Trade Deficit Moderates to $49.3B in November; China Deficit Improves Sharply

February 07, 2019

By Jeff Ferry

CPA Chief Economist

Trade data for November 2018 published Wednesday by the Department of Commerce indicates that the Trump Administration’s tariffs may finally be improving our balance of trade. 

The November goods and services deficit came in at $49.3 billion, 11.5 percent better than October’s figure of $55.7 billion. Equally significant, the November figure was only a hair (0.7 percent to be exact) above the November 2017 deficit of $49.0B. Deficits in previous months in 2018 were typically 10 to 15 percent worse than the corresponding month in 2017. If November is now level-pegging 2017 figures, that is a healthy improvement over the earlier months of 2018.

Almost all the trade balance improvement in November came in goods. The goods deficit shrank from $78.3B in October to just $71.6B in November. That’s the smallest goods deficit since June. The services surplus actually got worse, shrinking by 1.3 percent or $287 million to $22.3 billion.  However, with our January-November goods deficit now at $800.7 billion and one month’s report yet to come, we are still heading for a full-year 2018 goods deficit of around $870 billion, the largest goods trade deficit in American (and world) history. 

November’s $7 billion improvement in the goods deficit also shows up in the bilateral national deficit figures (which include goods only). Our deficit with China contracted to $37.9 billion, a 12.2 percent improvement over the $43.1 figure from October (which was the worst single-month bilateral deficit in world history). Similarly, our deficit with Germany shrank in November by 6.4 percent to $5.8 billion. Our deficit with the 28-nation European Union shrank even more, by 14.2 percent to $15.1 billion. Our deficit with Mexico also improved, 7.1 percent better at $6.7 billion.

Imports: Cellphones Slump While Drugs Surge

Our goods exports for the month shrank slightly to $140.4 billion, down 1 percent from October. The standouts in the month were civilian aircraft, where exports rose by $996 million to $5.8 billion. This no doubt reflects Boeing’s recent, robust financial reports. Our automotive exports (vehicles and parts) on the other hand fell 3 percent to $12.3 billion. Our automotive imports rose 0.8 percent to $32.1 billion, leaving us with a $19.8 billion deficit in the auto sector.

In agriculture, soybean exports fell 10 percent in the month to $875 million. But on a year-to-date basis, soybean exports are up sharply, by 19.6 percent to $25.0 billion, so volume is holding up well even if China’s retaliatory tariffs have led to price weakness in soybeans. It’s a similar story in corn, where January to November exports are up 34 percent to $12.6 billion in the first eleven months of 2018.
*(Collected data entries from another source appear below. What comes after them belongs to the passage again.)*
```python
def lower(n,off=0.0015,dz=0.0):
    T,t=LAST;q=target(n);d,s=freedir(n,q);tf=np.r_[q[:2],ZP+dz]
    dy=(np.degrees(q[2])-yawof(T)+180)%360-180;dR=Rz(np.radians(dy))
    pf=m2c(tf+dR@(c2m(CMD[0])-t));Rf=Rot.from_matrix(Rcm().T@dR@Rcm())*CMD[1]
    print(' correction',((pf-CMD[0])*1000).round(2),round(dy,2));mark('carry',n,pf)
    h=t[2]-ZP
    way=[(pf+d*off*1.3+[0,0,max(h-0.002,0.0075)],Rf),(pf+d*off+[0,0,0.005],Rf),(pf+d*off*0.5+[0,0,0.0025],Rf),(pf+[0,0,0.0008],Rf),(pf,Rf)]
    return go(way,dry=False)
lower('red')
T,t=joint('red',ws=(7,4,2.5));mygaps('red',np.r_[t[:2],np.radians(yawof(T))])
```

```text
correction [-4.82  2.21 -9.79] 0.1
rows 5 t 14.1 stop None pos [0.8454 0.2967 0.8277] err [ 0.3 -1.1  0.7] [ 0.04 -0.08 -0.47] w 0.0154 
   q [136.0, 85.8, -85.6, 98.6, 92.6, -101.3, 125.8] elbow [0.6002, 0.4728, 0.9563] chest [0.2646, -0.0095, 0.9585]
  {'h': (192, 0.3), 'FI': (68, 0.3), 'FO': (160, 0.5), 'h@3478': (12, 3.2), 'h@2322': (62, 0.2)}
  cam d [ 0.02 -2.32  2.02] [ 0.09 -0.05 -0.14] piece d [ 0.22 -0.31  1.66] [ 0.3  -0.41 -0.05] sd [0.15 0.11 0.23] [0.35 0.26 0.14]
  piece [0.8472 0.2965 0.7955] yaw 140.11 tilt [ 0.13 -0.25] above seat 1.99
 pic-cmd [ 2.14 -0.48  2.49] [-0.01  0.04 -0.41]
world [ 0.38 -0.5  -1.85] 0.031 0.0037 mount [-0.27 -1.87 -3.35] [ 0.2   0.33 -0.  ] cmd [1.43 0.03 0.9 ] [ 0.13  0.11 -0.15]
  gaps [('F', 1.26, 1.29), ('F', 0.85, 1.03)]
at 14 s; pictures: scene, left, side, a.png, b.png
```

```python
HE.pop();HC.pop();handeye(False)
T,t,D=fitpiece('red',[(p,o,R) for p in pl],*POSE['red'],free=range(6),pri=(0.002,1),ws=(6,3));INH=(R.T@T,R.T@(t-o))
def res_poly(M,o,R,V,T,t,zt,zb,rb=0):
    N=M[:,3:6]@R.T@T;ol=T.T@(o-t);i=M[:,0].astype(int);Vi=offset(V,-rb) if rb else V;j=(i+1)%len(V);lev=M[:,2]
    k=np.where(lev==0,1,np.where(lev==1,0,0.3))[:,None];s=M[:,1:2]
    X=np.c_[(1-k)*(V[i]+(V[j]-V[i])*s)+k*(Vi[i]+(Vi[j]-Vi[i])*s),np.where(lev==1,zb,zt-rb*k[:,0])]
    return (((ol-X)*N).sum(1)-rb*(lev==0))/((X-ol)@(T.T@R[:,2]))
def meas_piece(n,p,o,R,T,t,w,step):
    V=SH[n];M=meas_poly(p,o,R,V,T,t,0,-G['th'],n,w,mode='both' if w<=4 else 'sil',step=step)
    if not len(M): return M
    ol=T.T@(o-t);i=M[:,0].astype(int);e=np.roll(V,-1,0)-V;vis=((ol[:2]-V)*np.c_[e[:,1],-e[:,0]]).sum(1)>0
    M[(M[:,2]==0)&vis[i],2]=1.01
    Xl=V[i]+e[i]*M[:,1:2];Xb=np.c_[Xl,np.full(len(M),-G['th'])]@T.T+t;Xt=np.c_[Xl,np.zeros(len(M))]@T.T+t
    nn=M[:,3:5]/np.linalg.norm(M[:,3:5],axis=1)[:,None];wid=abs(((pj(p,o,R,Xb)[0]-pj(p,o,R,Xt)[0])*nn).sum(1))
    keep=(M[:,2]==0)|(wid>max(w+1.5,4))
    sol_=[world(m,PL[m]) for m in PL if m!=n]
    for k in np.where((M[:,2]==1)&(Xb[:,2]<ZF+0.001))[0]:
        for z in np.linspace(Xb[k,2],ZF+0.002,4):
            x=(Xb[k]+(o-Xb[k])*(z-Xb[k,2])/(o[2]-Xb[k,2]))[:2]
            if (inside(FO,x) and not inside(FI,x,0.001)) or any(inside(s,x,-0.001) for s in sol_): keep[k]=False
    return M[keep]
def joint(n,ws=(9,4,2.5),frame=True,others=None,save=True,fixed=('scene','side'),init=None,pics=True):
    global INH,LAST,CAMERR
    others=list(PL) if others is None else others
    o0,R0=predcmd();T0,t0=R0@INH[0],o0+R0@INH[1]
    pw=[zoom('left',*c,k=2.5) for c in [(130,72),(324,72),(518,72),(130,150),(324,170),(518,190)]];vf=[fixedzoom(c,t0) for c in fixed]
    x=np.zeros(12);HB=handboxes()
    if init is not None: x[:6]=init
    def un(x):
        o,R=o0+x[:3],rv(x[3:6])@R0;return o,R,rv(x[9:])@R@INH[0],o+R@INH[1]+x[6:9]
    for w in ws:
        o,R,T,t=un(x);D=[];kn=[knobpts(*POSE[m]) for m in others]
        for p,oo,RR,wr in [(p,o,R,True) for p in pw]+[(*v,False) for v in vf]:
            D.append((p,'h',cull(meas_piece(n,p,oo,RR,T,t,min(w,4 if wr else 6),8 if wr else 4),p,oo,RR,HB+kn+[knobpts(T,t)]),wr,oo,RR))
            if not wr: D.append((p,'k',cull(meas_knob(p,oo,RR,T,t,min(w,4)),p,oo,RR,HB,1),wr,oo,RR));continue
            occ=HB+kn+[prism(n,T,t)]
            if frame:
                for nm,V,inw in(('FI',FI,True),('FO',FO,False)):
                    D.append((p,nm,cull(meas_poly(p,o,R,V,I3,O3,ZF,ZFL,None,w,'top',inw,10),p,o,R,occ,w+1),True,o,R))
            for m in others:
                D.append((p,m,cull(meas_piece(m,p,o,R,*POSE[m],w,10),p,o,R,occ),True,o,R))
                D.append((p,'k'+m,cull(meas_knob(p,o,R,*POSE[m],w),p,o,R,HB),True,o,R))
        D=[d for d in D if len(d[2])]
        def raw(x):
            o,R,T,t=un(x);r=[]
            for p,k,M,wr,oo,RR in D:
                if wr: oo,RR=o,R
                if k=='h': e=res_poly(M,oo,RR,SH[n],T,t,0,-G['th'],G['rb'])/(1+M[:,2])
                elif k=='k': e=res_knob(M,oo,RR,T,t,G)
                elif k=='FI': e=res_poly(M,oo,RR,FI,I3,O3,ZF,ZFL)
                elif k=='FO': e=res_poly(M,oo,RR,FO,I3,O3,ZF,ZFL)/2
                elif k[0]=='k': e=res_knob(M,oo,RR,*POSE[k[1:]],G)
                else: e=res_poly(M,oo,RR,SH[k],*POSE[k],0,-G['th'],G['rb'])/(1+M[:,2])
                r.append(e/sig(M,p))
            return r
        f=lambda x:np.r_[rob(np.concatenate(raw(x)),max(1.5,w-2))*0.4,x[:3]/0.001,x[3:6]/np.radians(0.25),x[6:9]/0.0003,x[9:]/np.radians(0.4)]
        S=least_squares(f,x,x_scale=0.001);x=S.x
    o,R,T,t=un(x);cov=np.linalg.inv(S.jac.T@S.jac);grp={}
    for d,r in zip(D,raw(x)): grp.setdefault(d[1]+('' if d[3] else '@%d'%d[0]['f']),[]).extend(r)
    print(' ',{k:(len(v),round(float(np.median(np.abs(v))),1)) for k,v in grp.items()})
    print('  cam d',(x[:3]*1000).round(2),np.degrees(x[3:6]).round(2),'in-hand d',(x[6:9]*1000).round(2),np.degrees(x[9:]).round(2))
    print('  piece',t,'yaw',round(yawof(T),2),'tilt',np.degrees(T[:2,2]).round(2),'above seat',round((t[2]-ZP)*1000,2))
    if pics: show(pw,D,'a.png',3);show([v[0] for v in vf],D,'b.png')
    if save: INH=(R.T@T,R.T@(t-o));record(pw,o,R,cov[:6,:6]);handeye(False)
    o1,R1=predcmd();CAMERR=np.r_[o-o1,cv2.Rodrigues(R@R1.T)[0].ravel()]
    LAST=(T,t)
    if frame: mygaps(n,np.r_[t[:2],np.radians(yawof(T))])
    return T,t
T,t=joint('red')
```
On the imports side, the most noticeable change in November was a sharp falloff in imports of cellphones. Imports of “cellphones and other household goods,” as Census terms the category, were down a whopping 22.8 percent, to $7.8 billion in the month.  Cellphone imports are also down 19 percent on year-ago levels. Cellphones account for more than half of the $4.3 billion decline in consumer goods imports for the month. Imports of industrial supplies fell by $3.4 billion. However, on the consumer side, pharmaceutical imports were up year-on-year in November by a striking 31 percent, to $11.5 billion. Pharma has now surpassed cellphones as the largest single source of imports among the consumer goods subcategories in the Census report. 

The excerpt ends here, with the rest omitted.